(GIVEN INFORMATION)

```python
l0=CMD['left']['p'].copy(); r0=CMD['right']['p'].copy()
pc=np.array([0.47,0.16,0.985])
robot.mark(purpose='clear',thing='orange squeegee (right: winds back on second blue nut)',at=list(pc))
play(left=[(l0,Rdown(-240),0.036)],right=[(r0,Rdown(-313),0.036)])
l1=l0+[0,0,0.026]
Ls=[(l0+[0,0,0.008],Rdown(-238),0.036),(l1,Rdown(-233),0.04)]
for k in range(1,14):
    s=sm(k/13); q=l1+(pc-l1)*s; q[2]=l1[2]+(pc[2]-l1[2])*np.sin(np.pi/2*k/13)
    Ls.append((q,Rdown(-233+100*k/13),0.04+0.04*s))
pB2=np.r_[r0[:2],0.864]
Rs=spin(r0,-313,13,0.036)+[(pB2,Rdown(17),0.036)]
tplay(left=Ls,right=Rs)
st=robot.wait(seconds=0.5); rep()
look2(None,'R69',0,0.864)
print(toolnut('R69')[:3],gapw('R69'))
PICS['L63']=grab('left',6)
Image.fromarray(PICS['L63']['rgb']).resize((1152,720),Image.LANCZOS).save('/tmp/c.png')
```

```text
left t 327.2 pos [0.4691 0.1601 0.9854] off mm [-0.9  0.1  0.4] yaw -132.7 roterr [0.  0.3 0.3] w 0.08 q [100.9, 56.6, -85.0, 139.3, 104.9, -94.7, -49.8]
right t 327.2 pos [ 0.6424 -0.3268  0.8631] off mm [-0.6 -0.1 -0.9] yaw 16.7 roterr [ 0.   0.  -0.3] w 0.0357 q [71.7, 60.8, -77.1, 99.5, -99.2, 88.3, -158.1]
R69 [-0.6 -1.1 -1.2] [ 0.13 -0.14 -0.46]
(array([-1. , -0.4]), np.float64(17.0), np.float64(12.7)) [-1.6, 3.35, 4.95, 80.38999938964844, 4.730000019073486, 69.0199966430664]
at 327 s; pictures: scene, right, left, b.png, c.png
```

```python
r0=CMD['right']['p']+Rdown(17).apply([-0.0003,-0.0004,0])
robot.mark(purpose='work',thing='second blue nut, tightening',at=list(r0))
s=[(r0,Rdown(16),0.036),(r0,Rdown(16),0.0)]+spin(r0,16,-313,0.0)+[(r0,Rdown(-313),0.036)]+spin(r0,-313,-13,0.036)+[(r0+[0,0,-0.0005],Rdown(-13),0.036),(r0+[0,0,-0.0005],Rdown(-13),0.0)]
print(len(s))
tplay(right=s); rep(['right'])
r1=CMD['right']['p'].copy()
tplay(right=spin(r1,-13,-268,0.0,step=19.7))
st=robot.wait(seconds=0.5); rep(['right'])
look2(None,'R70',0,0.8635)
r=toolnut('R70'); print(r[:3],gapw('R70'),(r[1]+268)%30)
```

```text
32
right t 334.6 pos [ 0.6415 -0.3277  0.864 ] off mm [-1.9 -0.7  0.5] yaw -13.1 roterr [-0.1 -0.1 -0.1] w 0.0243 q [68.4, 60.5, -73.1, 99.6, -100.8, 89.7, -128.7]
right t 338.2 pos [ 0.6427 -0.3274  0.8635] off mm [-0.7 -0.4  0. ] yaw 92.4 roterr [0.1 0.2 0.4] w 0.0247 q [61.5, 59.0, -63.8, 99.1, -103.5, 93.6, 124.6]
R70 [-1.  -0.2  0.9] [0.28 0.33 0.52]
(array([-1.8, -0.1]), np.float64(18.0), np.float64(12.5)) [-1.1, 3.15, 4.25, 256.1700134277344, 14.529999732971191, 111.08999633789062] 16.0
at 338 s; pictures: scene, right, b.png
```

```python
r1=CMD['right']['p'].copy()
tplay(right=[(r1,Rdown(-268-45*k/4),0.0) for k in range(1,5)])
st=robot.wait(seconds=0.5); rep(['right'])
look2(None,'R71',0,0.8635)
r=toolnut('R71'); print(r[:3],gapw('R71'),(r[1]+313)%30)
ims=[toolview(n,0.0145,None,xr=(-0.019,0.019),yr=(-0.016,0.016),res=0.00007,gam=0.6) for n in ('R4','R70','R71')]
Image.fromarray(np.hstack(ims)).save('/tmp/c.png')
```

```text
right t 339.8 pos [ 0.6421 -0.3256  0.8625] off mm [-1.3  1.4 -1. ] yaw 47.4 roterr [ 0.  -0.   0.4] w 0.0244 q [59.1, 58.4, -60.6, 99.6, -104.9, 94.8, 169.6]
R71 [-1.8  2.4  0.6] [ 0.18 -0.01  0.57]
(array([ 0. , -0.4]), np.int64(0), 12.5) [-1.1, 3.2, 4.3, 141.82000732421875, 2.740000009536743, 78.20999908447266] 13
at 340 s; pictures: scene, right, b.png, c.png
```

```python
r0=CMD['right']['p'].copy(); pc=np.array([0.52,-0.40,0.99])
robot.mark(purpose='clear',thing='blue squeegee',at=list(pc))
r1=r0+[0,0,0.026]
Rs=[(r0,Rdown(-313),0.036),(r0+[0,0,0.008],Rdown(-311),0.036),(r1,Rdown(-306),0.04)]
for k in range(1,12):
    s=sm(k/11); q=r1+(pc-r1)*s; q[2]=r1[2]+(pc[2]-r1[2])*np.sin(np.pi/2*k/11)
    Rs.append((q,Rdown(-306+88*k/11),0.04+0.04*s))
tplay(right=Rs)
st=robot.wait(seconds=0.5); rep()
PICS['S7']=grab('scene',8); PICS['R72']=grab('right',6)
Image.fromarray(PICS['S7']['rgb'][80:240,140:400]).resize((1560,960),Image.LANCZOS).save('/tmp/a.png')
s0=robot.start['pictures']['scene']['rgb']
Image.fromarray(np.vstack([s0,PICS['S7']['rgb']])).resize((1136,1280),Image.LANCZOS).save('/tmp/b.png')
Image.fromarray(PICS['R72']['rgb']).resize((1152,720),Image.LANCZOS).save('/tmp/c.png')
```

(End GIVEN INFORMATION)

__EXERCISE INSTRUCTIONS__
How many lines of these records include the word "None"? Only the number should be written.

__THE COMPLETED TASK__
4